What other characteristics make a Hall of Fame name?

67% of Hall of Famers have two word names, like current inductees Mach Three and Happy Lady. That is followed by one word names (18%) like Elegantimage, three word names (14%) like 2010 inductee A Worthy Lad, and finally, four word names (less than 1%), represented only by On The Road Again, inducted in 1999.

38% of Hall of Fame names consist of 12, 13 or 14 characters. Only one horse in the Hall utilizes all 18 allowable characters. His name: Somebeachsomewhere.

Delving even deeper, the consonants that appear the most often within Hall of Fame horse names are “R”, “N”, and “L”. Keeping in mind my new requirement to start with an A, and fit the name between 12 and 14 characters, I went searching for the ideal horse name, and I came up with it.

The winner: Airline Rental. It starts with an “A”, is two words, has 14 characters, including the space, and is made up of two “R”s, two “N”s and two “L”s. Airline Urinal is equally usable, but no Hall of Fame horse deserves that name, so I won’t make the suggestion.

While I included all of the Standardbred inductees in my analysis, I didn’t include Modesty.
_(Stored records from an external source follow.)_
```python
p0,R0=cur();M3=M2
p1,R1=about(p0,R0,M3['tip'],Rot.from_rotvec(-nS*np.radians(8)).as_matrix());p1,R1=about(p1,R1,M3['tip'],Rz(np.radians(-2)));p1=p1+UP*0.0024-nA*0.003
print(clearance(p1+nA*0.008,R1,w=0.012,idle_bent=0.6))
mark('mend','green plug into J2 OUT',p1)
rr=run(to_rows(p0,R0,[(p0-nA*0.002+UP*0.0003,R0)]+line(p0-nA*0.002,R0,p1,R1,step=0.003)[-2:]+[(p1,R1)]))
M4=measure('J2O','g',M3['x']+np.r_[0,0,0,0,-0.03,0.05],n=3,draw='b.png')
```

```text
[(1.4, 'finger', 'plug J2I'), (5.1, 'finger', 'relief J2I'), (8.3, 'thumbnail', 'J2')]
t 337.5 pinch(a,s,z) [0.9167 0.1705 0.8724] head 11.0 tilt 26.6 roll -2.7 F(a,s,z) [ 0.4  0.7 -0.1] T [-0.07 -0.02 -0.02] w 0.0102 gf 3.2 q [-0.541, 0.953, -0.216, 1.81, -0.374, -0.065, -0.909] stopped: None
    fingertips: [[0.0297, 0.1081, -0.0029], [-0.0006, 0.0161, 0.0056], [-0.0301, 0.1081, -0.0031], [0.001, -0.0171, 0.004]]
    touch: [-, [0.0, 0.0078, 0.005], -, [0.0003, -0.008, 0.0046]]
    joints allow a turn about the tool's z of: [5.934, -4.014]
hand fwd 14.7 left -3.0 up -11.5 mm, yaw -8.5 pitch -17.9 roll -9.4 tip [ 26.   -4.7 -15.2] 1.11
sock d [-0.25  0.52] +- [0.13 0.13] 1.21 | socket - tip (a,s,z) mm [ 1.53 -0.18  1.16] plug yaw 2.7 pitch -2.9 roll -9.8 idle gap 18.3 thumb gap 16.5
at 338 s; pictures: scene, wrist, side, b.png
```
She was the first horse, of any breed, to win a race in Canada. And while she was named 250+ years ago of unidentified breed and pedigree, her name today once again belongs to a promising two-year-old filly – a Brittany Farms bred Standardbred now owned by Erv Miller, Nick Surick and Paymaq Racing.

I think we can track the two-year-old Modesty’s name back to her mother Shyaway, and a mare on the maternal side of her family named Shy Devil. Yes, that would be the same Shy Devil we surprisingly found in Buttered Popcorn’s pedigree. Small world!